Dubai's main bourse is hoping to attract a wider pool of issuers to the market
Dubai's main bourse has published new standards for structuring Islamic bonds, seeking to clarify their legal status and attract a wider pool of issuers to the market.
The Dubai Financial Market's (DFM) new rules are part of broader efforts to develop Islamic business in the emirate, which is increasingly competing with other Islamic finance centres such as London and Kuala Lumpur.
Sukuk structures are generally well understood among issuers and investors but some details lack clarity, such as what happens in case of default, and what the rights of investors are in relation to underlying assets.
The DFM's standards aim to reduce such uncertainty by detailing how sukuk should be designed to conform to religious principles. A draft of the standards was circulated for public feedback in January last year and the final version includes additions on how sukuk holders' rights should be protected, and the liability attached to special purpose vehicles.
The DFM appears be seeking a balance between introducing more prescriptive rules which could deter some issuers, and being too lax, which would limit the effectiveness of its standards.
For example, the document stipulates that sukuk based on tangible assets or usufructs should not involve fictitious asset transfers; real and legal transfers of ownership must occur.
Depending on how this rule is applied, it could push some sukuk structures used at the DFM closer to the original equity-like nature of Islamic bonds.
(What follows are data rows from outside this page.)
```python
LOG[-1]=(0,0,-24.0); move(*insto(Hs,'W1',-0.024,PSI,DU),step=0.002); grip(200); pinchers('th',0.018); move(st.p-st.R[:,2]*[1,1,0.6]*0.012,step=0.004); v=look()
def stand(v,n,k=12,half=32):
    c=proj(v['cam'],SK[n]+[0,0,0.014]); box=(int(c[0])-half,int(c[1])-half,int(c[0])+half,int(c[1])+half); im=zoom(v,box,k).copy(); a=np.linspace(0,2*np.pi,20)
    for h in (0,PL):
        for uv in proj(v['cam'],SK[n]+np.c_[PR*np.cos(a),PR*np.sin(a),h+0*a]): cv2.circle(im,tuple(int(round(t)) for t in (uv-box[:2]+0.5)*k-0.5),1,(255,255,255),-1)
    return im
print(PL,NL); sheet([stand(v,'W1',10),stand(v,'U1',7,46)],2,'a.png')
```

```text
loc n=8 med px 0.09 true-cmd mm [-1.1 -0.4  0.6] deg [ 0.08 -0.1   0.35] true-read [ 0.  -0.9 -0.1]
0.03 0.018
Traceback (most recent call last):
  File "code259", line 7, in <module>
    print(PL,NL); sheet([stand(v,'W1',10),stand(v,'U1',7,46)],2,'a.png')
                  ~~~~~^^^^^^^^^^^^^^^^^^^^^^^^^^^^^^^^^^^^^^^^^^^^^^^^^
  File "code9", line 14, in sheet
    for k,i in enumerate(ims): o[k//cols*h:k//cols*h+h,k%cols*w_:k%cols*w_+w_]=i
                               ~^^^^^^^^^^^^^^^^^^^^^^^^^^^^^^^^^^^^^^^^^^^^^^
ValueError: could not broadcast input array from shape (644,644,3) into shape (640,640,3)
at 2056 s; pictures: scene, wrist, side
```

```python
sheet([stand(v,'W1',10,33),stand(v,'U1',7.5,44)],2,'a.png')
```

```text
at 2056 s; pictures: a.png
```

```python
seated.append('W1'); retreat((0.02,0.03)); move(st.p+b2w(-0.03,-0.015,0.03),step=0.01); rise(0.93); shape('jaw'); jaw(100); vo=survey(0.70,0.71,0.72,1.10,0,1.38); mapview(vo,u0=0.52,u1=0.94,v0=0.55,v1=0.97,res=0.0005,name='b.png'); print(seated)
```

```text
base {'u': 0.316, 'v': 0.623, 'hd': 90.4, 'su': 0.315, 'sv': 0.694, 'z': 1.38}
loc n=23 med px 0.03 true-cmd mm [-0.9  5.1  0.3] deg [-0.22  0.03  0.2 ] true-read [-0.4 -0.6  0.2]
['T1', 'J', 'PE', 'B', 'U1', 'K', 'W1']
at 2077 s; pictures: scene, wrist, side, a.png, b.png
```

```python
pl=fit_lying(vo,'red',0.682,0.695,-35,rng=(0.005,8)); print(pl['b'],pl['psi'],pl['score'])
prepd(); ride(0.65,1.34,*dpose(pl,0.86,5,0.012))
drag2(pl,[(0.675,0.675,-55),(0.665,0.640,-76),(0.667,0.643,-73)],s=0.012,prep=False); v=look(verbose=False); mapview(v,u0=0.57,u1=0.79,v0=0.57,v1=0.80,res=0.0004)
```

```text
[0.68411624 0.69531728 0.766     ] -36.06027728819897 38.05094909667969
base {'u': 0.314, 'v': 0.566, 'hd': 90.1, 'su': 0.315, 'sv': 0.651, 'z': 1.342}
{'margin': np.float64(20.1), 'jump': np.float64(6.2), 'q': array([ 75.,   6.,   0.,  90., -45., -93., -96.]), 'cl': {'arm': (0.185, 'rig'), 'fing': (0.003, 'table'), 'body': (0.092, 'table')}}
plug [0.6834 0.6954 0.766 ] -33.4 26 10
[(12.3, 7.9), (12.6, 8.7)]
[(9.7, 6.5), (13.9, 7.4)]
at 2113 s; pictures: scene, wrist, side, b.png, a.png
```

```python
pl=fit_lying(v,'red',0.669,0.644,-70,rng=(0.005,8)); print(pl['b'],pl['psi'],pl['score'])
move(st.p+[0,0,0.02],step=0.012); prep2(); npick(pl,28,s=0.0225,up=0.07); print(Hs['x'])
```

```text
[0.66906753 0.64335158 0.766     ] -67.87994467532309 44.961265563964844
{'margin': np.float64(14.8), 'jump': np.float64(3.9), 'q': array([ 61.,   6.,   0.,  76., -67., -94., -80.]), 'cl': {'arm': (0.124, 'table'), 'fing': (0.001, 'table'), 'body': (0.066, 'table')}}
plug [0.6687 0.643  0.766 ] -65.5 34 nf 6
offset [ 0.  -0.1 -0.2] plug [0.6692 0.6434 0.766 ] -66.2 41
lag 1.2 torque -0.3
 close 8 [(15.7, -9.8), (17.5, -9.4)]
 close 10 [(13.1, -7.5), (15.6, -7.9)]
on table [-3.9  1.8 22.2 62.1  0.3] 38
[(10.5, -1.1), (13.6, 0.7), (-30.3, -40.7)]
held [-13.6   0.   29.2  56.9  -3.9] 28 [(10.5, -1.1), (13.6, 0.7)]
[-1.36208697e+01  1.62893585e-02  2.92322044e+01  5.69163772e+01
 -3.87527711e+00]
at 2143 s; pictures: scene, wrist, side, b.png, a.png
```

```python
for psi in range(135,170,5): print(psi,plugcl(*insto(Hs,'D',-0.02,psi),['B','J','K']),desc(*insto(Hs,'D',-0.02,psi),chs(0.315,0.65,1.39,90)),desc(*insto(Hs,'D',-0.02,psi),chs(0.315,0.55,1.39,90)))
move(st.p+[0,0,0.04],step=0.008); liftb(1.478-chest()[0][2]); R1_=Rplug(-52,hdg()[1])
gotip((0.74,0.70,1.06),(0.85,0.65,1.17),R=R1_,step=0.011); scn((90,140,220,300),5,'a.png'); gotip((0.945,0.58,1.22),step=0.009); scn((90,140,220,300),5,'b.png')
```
At present, some popular sukuk structures used globally resemble conventional bonds, though payment of interest is banned by Islam.
Contracts should not remove sukuk holders' right of recourse to the underlying assets; such rights must be clearly stated from both sharia and legal perspectives, the document says.
The standards stress that special purpose vehicles used for sukuk should be independent from the issuer. Sukuk holders should bear losses unless there is misconduct, negligence or a breach of rules by the guarantor.
However, the standards allow for a reserve account to protect sukuk holders from investment risks, financed through the deduction of a certain percentage of realised profits.
Sukuk contracts should indicate factors that could trigger early maturity of sukuk, and describe the treatment of cases of default and the settlement of sukuk holders rights, the standards say.
But they do not specify the nature of that treatment, nor do they indicate what governing law should be used for sukuk. At present, British law is often used for international sukuk deals.
The standards stipulate what guarantees can be attached to sukuk, a sensitive issue because Islamic principles say investors should bear risk related to the underlying assets.
Holders of certain types of "investment" sukuk can obtain a binding promise from a third party to purchase the sukuk, while other types of "finance" sukuk can obtain pricing guarantees from the originator.
The final version of the standards increases the allowable percentage of cash and debt in underlying sukuk assets to 90 percent, from 70 percent proposed previously.
Areas which are not covered in the DFM standards would be handled with reference to sharia and accounting standards issued by the Bahrain-based Accounting and Auditing Organisation for Islamic Financial Institutions.
The DFM said that beyond their application to sukuk issued in its own market, it hoped the new standards would be a point of reference for issuers and investors around the world, encouraging more issuance of sukuk rather than conventional bonds, and spurring development of new sharia-compliant financial instruments.